The story follows a young woman and folk artist named Michelle (Michelle August) as she heads out into the Mojave Desert to film a music video for her latest song. She enlists filmmaker Robbie (Banfitch), his brother Scott (Scott Schamell), and makeup artist Ange (Angela Basolis) to capture the beauty of the song. The expansive landscape could not be a more perfect location. The quartet park their car and head out into the sweltering heat, venturing far across the desert to a ridge where they set up camp. When Robbie discovers a random ax lodged into the earth, he shrugs it off — and that was just his first mistake. During that first night, the group hears the sharp crack of what is presumably heat thunder; a deep-throated rumble practically tears the sky right in half. It rattles the group, but there seems to be a reasonable explanation, so they head back to bed.. That’s the beginning of their trouble. And they won’t even know what hit ’em next.

The following morning, Robbie sets about filming Michelle in various locations surrounding their camp. The sheer magnitude of the land feels limitless yet claustrophobic, as though it’s inching closer and closer. The group ventures back out onto the smoldering plateau of the desert, with he sun beating down upon their shoulders. After a successful shoot, they head back to camp fulfilled and replenished from the day’s creative endeavors.

The sun soon crests the horizon, and night quickly sets in. What transpires next is nothing short of mayhem — beginning as your typical hack ‘n slash found footage flick before devolving into something else entirely. The Outwaters yanks the rug out from under your feet, and as Robbie loses a grip on his sanity, the film makes you question what is real and what isn’t and how it really all started to begin with. It’s utter chaos and leaves you both chilled to the bone and hypnotized by its graphic imagery.
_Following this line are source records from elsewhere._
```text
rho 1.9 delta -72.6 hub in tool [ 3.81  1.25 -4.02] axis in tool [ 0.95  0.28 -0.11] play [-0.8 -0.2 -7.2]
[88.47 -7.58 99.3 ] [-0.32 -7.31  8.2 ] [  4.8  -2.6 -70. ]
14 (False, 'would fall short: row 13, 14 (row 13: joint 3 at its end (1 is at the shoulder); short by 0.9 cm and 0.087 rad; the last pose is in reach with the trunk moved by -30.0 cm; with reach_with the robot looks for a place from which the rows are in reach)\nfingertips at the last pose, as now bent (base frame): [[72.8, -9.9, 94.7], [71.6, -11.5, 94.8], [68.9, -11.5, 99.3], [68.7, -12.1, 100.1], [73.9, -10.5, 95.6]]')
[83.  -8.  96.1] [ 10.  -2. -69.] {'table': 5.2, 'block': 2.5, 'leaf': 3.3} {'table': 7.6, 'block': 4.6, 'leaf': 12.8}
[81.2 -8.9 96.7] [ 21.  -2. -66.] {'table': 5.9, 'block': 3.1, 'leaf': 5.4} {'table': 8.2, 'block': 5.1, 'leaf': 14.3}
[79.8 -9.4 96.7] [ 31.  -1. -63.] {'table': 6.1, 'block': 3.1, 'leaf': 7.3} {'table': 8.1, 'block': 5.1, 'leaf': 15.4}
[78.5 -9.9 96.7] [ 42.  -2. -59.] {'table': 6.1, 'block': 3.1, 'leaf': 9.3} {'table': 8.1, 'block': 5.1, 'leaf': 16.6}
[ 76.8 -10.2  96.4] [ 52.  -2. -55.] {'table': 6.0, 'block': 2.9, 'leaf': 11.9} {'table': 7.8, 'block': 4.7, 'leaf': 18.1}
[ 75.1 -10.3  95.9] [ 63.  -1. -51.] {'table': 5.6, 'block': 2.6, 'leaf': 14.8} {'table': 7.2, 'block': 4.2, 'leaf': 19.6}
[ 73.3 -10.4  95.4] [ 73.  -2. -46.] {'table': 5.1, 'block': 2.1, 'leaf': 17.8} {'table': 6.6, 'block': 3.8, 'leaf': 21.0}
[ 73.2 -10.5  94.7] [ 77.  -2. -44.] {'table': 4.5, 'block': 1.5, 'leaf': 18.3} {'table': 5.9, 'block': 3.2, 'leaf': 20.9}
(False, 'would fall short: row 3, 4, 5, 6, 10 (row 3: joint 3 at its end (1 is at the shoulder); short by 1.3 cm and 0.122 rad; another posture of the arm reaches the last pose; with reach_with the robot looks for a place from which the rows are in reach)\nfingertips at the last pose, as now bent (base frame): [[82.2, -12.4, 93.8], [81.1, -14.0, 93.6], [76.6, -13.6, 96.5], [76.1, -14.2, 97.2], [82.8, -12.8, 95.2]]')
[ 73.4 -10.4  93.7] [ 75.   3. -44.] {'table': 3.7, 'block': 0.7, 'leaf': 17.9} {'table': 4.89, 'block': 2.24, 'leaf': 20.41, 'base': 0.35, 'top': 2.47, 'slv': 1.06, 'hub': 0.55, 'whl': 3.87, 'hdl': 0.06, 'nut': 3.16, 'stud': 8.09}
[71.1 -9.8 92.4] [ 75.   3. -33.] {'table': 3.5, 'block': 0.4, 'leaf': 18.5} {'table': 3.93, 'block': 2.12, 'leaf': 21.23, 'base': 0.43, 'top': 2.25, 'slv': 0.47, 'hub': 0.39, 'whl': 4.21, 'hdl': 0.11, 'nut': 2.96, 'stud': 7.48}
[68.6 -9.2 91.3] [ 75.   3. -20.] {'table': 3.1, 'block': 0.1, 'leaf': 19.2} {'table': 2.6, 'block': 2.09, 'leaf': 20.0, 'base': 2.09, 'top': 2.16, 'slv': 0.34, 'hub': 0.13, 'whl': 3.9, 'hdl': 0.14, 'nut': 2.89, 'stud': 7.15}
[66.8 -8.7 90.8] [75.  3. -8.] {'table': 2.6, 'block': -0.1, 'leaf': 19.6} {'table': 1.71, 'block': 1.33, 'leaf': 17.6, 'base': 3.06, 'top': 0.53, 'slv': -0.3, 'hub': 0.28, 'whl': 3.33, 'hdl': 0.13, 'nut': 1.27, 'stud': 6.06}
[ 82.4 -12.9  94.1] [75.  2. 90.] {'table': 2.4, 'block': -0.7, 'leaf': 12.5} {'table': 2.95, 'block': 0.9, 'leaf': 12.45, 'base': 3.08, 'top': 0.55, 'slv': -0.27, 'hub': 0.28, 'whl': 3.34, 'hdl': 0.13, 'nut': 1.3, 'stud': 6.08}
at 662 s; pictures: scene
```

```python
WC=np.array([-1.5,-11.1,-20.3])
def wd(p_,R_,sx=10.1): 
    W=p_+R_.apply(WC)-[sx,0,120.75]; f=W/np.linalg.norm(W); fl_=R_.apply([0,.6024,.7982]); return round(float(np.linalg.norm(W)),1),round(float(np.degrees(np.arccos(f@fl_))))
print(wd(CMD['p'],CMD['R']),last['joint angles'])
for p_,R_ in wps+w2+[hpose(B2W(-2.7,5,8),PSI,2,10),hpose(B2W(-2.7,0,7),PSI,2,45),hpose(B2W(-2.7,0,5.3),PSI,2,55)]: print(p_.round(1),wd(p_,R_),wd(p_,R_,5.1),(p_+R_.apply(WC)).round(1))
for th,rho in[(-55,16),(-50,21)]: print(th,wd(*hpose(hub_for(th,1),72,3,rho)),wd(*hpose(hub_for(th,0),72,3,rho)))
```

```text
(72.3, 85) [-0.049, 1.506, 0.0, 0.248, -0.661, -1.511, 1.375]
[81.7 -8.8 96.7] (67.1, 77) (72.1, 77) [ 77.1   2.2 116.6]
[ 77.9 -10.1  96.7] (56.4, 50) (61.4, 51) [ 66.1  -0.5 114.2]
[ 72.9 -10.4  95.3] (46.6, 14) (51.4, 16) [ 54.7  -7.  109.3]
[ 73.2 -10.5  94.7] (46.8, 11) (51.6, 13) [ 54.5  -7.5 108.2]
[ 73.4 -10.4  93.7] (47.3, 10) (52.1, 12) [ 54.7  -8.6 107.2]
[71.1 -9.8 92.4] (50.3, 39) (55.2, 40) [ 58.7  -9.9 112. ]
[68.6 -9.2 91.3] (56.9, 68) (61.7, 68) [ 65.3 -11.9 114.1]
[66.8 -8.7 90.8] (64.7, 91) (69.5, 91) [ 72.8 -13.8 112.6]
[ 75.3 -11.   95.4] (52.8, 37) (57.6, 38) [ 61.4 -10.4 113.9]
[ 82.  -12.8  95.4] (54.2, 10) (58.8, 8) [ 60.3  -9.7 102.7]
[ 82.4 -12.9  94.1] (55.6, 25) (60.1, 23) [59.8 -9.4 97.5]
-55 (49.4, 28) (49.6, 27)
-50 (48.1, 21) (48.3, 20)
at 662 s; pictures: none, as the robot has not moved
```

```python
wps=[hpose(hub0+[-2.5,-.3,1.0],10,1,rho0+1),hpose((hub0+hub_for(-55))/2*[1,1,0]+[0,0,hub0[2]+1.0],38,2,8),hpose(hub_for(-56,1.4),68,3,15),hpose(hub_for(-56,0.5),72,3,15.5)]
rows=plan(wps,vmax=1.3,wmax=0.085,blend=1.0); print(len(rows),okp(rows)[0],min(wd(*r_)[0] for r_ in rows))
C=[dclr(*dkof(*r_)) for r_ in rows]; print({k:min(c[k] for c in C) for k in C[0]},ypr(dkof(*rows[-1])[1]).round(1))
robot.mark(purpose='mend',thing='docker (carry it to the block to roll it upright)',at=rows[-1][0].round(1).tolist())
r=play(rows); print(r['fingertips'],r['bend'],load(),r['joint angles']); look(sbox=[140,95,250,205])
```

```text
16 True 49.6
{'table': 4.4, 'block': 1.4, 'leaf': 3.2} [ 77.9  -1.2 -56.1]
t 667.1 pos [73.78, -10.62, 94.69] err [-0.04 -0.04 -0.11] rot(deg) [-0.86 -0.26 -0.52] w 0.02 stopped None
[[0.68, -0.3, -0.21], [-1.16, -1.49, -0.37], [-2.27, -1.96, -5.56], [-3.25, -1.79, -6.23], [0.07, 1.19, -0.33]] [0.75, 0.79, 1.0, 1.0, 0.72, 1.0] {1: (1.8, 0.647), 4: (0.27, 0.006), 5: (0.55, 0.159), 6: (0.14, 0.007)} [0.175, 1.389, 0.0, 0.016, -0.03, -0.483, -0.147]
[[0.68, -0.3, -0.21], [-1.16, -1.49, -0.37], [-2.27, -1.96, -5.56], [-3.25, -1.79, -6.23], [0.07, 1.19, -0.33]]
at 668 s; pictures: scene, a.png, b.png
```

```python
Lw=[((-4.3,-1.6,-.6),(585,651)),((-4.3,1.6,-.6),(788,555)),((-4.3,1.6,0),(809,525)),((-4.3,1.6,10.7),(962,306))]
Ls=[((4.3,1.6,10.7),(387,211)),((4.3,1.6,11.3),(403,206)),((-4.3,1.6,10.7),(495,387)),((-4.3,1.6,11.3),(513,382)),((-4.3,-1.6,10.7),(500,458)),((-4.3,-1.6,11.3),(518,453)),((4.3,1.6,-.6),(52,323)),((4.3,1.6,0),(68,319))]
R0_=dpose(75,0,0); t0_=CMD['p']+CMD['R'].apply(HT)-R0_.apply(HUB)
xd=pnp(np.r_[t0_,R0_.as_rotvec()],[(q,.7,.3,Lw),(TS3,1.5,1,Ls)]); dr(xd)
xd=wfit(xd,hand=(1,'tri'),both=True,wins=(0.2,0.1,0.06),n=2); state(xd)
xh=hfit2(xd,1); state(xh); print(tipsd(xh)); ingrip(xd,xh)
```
The Outwaters doesn’t play it safe. In fact, it goes big and bold with its conceit in such a way that makes it nothing short of a vital entry in the genre. His first feature film since 2007’s White Light, Robbie Banfitch masterfully balances found footage frights with our collective fear of the unknown. He leans into conventions and then throws them in the trash. What could be lurking in the wilderness has long been explored in countless films, such as other genre delights like Horror in the High Desert, but there’s something special about Banfitch’s work that feels fresh and new and exciting. It’s a truly horrifying experience that’ll leave your jaw gnarled and eaten on the ground, and that’s a guarantee.

The Outwaters hits theaters February 9 and will make its streaming debut on Screambox at a later date.